A suprainguinal incision about 3-4 cm in length is made on the affected side, and the omental pedicle is withdrawn from the abdomen, with care taken to ensure that it is not twisted or subjected to tension. Arterial pulsation should be readily palpable. The abdomen is closed in layers.
A horizontal subcutaneous incision about 4 cm in length is then made over the upper third of the thigh. Between this upper-thigh incision and the previously placed suprainguinal incision, a subcutaneous tunnel is made with the help of blunt dissection and an arterial forceps. The omental pedicle is advanced through this tunnel and brought out through the lower incision.
The omental pedicle is then placed over the leg, and its length is marked on the skin of the limb (see the first image below). A series of transverse incisions (typically three or four) are made over the medial aspect of the thigh and leg (see the second image below). The clinician should make a subfascial tunnel connecting these incisions, and the omental pedicle is advanced along this tunnel and delivered out of the last incision. The thread marker is removed, and the distal end of the pedicle is fixed to the gastrocnemius with atraumatic 2-0 chromic catgut.
The final step of the procedure is surgical wound closure. In the suprainguinal incision, the peritoneum is closed at the lateral ends so that the pedicle is not constricted. At all of the incision sites, the skin is sutured with nonabsorbable suture material; care must be taken not to include the omentum. After all of the wounds have been cleaned with an antiseptic solution, sterile dressings are applied.
Complications of pedicled omentoplasty include the following:
Performance of a pedicled omentoplasty with special attention to transposing techniques may minimize the complications attached to it.
One unusual complication involves herniation occurring through the tunnel created to bring the omentum into the thigh. Boiskin et al observed herniation of the transverse colon into the transposed omentum that was used for chest reconstruction after sternectomy.[26]
The purpose of pharmacotherapy is to induce anesthesia.

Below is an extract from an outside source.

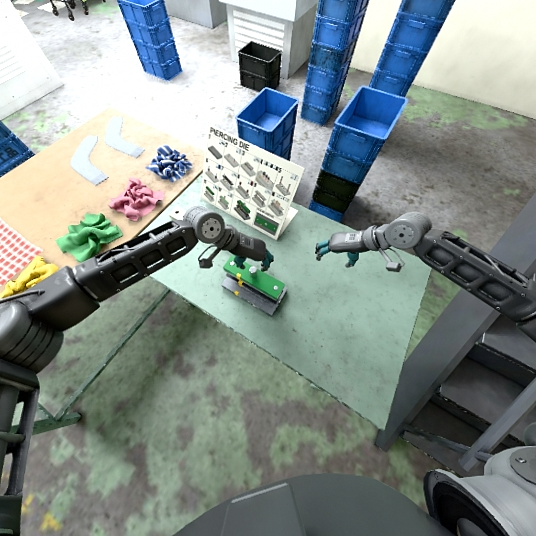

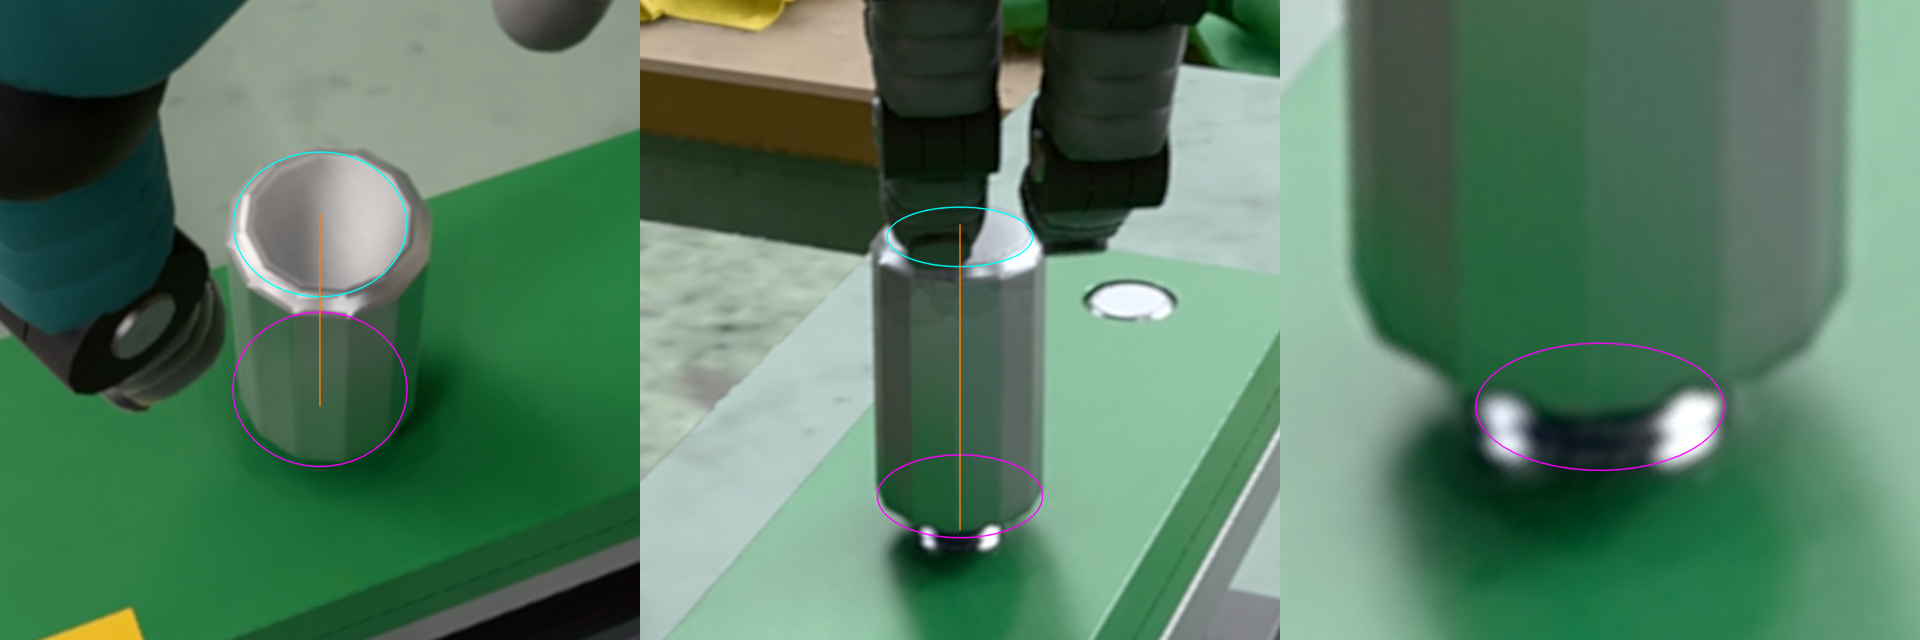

General anesthesia is preferred for this procedure. After anesthesia is induced, a 16-French or 18-French Ryle tube is passed and kept on continuous drainage. The patient is then catheterized with a 14-French Foley catheter to monitor intraoperative and postoperative urine output.

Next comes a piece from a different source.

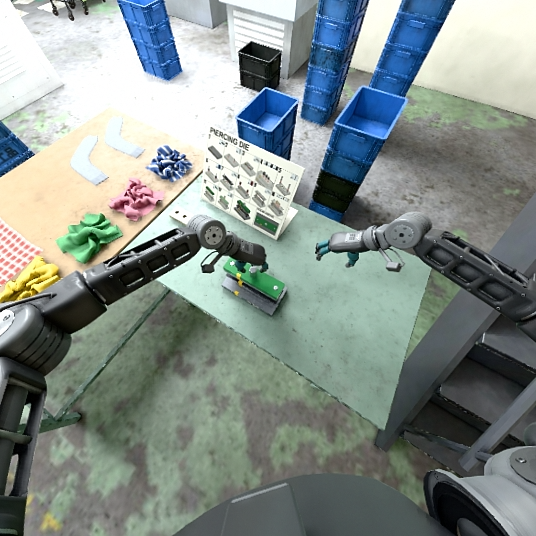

Propofol is a phenolic compound unrelated to other types of anticonvulsants. It has general anesthetic properties when administered intravenously. Propofol IV produces rapid hypnosis, usually within 40 seconds. The effects are reversed within 30 minutes, following the discontinuation of infusion. Propofol has also been shown to have anticonvulsant properties.
Etomidate is a nonbarbiturate imidazole compound with sedative properties. It is short acting and has a rapid onset of action; the duration of action is dose dependent (15-30 min). Its most useful feature as an induction agent is that it produces deep sedation while causing minimal cardiovascular effects.
The major application of etomidate is induction for endotracheal intubation, particularly in patients with, or at risk for, hemodynamic compromise. Etomidate has been shown to depress adrenal cortical function; however, this effect is not significant clinically during short-term administration. Since the drug is mixed in propylene glycol, continuous infusion is not recommended.
Thiopental is a short-acting barbiturate sedative-hypnotic with rapid onset and a duration of action of 5-20 minutes. Like methohexital, it is most commonly used as an induction agent for intubation. To use thiopental as a sedative, titrate in dosage increments of 25 mg (adjust to lower dose in children).